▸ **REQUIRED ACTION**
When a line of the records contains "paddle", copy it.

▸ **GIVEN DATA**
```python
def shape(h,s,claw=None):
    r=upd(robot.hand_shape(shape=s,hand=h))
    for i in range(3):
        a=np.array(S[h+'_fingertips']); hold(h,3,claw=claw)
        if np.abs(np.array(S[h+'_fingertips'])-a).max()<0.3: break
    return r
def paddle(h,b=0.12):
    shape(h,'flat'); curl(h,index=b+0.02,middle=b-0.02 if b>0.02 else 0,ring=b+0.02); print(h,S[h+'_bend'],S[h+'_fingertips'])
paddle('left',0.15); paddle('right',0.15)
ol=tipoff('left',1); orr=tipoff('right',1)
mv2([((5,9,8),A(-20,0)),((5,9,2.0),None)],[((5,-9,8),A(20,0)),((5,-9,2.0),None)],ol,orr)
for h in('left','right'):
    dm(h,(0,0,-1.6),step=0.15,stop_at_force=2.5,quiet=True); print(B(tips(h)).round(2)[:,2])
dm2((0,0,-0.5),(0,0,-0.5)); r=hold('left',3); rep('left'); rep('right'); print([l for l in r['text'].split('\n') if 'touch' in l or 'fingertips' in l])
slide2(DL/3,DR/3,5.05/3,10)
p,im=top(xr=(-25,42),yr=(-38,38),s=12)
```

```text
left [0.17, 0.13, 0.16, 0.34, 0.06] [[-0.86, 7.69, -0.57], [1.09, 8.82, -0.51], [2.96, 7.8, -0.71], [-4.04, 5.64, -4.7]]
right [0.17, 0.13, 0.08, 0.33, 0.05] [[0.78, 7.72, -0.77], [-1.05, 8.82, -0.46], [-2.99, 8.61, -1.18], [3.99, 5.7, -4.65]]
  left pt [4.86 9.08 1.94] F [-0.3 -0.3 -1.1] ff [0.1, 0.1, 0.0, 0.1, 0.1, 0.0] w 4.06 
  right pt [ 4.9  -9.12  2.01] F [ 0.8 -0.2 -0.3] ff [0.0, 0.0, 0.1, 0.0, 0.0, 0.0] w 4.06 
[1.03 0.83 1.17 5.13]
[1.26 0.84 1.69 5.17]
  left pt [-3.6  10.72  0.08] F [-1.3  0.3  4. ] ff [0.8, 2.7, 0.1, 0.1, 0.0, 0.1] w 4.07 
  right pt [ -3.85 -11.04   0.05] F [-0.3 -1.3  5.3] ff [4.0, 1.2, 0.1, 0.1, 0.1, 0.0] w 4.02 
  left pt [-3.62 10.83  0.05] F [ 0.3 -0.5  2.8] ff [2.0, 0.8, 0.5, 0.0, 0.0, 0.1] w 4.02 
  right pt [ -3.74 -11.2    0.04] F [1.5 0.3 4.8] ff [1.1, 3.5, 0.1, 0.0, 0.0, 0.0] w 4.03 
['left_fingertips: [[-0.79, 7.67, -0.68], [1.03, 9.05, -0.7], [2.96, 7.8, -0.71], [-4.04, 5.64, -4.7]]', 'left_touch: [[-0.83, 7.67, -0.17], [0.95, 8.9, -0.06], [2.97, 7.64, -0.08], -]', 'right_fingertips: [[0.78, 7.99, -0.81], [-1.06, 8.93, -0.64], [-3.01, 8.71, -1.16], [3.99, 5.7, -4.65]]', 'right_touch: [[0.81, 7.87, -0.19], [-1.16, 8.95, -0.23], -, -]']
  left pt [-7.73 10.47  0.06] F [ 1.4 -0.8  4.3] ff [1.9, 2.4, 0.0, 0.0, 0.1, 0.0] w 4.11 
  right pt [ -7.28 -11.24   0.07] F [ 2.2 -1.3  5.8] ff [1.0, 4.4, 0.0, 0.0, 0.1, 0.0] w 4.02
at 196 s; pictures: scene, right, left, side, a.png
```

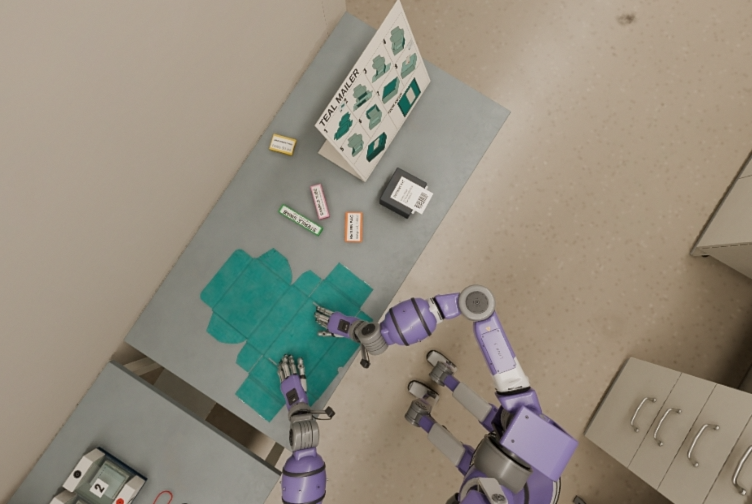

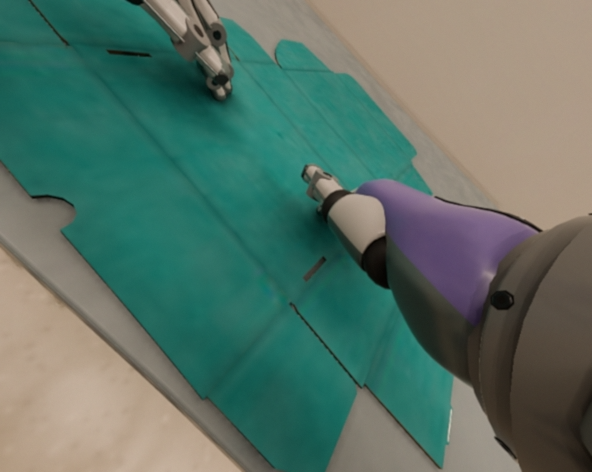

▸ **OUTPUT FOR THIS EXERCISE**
def paddle(h,b=0.12):
paddle('left',0.15); paddle('right',0.15)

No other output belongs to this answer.